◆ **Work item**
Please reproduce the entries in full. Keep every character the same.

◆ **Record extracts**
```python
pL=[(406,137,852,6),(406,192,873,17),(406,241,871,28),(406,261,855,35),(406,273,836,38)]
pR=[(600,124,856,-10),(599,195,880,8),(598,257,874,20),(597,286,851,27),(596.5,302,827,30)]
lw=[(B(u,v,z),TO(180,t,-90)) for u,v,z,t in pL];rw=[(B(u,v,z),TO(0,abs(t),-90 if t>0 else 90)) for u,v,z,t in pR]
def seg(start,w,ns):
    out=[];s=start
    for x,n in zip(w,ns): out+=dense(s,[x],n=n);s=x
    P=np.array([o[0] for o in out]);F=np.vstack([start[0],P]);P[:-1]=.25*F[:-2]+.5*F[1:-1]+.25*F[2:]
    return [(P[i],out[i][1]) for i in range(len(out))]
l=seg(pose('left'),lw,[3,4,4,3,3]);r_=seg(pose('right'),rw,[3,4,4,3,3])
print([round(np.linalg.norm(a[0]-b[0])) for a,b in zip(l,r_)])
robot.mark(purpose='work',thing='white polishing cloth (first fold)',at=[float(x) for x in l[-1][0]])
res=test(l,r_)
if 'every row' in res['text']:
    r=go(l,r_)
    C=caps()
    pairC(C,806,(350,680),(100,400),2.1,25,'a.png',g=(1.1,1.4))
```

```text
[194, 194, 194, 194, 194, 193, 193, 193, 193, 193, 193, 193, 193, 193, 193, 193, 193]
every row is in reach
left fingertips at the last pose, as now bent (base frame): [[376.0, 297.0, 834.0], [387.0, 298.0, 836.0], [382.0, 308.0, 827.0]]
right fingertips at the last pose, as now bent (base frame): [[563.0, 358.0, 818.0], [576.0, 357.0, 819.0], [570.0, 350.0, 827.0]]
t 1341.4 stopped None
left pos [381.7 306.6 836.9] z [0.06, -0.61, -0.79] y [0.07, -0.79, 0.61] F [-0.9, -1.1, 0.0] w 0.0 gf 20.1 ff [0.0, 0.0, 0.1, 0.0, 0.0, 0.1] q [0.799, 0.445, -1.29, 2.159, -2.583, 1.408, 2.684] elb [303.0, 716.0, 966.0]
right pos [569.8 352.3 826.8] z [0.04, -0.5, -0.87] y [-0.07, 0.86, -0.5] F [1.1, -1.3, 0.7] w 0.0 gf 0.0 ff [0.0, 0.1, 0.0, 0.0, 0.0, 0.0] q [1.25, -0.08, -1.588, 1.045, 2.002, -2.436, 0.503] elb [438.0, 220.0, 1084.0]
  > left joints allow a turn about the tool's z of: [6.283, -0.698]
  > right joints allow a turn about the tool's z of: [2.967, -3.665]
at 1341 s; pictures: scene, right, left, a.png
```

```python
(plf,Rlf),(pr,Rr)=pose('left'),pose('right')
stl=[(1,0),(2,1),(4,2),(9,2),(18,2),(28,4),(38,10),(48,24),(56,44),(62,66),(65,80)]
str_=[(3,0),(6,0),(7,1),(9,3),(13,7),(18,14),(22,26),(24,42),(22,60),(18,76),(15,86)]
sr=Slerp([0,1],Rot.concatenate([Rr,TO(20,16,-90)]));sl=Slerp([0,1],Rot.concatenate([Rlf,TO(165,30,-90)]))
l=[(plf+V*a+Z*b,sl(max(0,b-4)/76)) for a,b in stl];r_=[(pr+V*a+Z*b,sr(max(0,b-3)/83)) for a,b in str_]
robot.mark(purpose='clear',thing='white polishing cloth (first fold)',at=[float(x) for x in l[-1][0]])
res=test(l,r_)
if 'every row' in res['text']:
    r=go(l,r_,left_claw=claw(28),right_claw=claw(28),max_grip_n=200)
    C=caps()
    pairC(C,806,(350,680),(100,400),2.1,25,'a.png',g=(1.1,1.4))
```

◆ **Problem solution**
```python
pL=[(406,137,852,6),(406,192,873,17),(406,241,871,28),(406,261,855,35),(406,273,836,38)]
pR=[(600,124,856,-10),(599,195,880,8),(598,257,874,20),(597,286,851,27),(596.5,302,827,30)]
lw=[(B(u,v,z),TO(180,t,-90)) for u,v,z,t in pL];rw=[(B(u,v,z),TO(0,abs(t),-90 if t>0 else 90)) for u,v,z,t in pR]
def seg(start,w,ns):
    out=[];s=start
    for x,n in zip(w,ns): out+=dense(s,[x],n=n);s=x
    P=np.array([o[0] for o in out]);F=np.vstack([start[0],P]);P[:-1]=.25*F[:-2]+.5*F[1:-1]+.25*F[2:]
    return [(P[i],out[i][1]) for i in range(len(out))]
l=seg(pose('left'),lw,[3,4,4,3,3]);r_=seg(pose('right'),rw,[3,4,4,3,3])
print([round(np.linalg.norm(a[0]-b[0])) for a,b in zip(l,r_)])
robot.mark(purpose='work',thing='white polishing cloth (first fold)',at=[float(x) for x in l[-1][0]])
res=test(l,r_)
if 'every row' in res['text']:
    r=go(l,r_)
    C=caps()
    pairC(C,806,(350,680),(100,400),2.1,25,'a.png',g=(1.1,1.4))
```

```text
[194, 194, 194, 194, 194, 193, 193, 193, 193, 193, 193, 193, 193, 193, 193, 193, 193]
every row is in reach
left fingertips at the last pose, as now bent (base frame): [[376.0, 297.0, 834.0], [387.0, 298.0, 836.0], [382.0, 308.0, 827.0]]
right fingertips at the last pose, as now bent (base frame): [[563.0, 358.0, 818.0], [576.0, 357.0, 819.0], [570.0, 350.0, 827.0]]
t 1341.4 stopped None
left pos [381.7 306.6 836.9] z [0.06, -0.61, -0.79] y [0.07, -0.79, 0.61] F [-0.9, -1.1, 0.0] w 0.0 gf 20.1 ff [0.0, 0.0, 0.1, 0.0, 0.0, 0.1] q [0.799, 0.445, -1.29, 2.159, -2.583, 1.408, 2.684] elb [303.0, 716.0, 966.0]
right pos [569.8 352.3 826.8] z [0.04, -0.5, -0.87] y [-0.07, 0.86, -0.5] F [1.1, -1.3, 0.7] w 0.0 gf 0.0 ff [0.0, 0.1, 0.0, 0.0, 0.0, 0.0] q [1.25, -0.08, -1.588, 1.045, 2.002, -2.436, 0.503] elb [438.0, 220.0, 1084.0]
  > left joints allow a turn about the tool's z of: [6.283, -0.698]
  > right joints allow a turn about the tool's z of: [2.967, -3.665]
at 1341 s; pictures: scene, right, left, a.png
```

```python
(plf,Rlf),(pr,Rr)=pose('left'),pose('right')
stl=[(1,0),(2,1),(4,2),(9,2),(18,2),(28,4),(38,10),(48,24),(56,44),(62,66),(65,80)]
str_=[(3,0),(6,0),(7,1),(9,3),(13,7),(18,14),(22,26),(24,42),(22,60),(18,76),(15,86)]
sr=Slerp([0,1],Rot.concatenate([Rr,TO(20,16,-90)]));sl=Slerp([0,1],Rot.concatenate([Rlf,TO(165,30,-90)]))
l=[(plf+V*a+Z*b,sl(max(0,b-4)/76)) for a,b in stl];r_=[(pr+V*a+Z*b,sr(max(0,b-3)/83)) for a,b in str_]
robot.mark(purpose='clear',thing='white polishing cloth (first fold)',at=[float(x) for x in l[-1][0]])
res=test(l,r_)
if 'every row' in res['text']:
    r=go(l,r_,left_claw=claw(28),right_claw=claw(28),max_grip_n=200)
    C=caps()
    pairC(C,806,(350,680),(100,400),2.1,25,'a.png',g=(1.1,1.4))
```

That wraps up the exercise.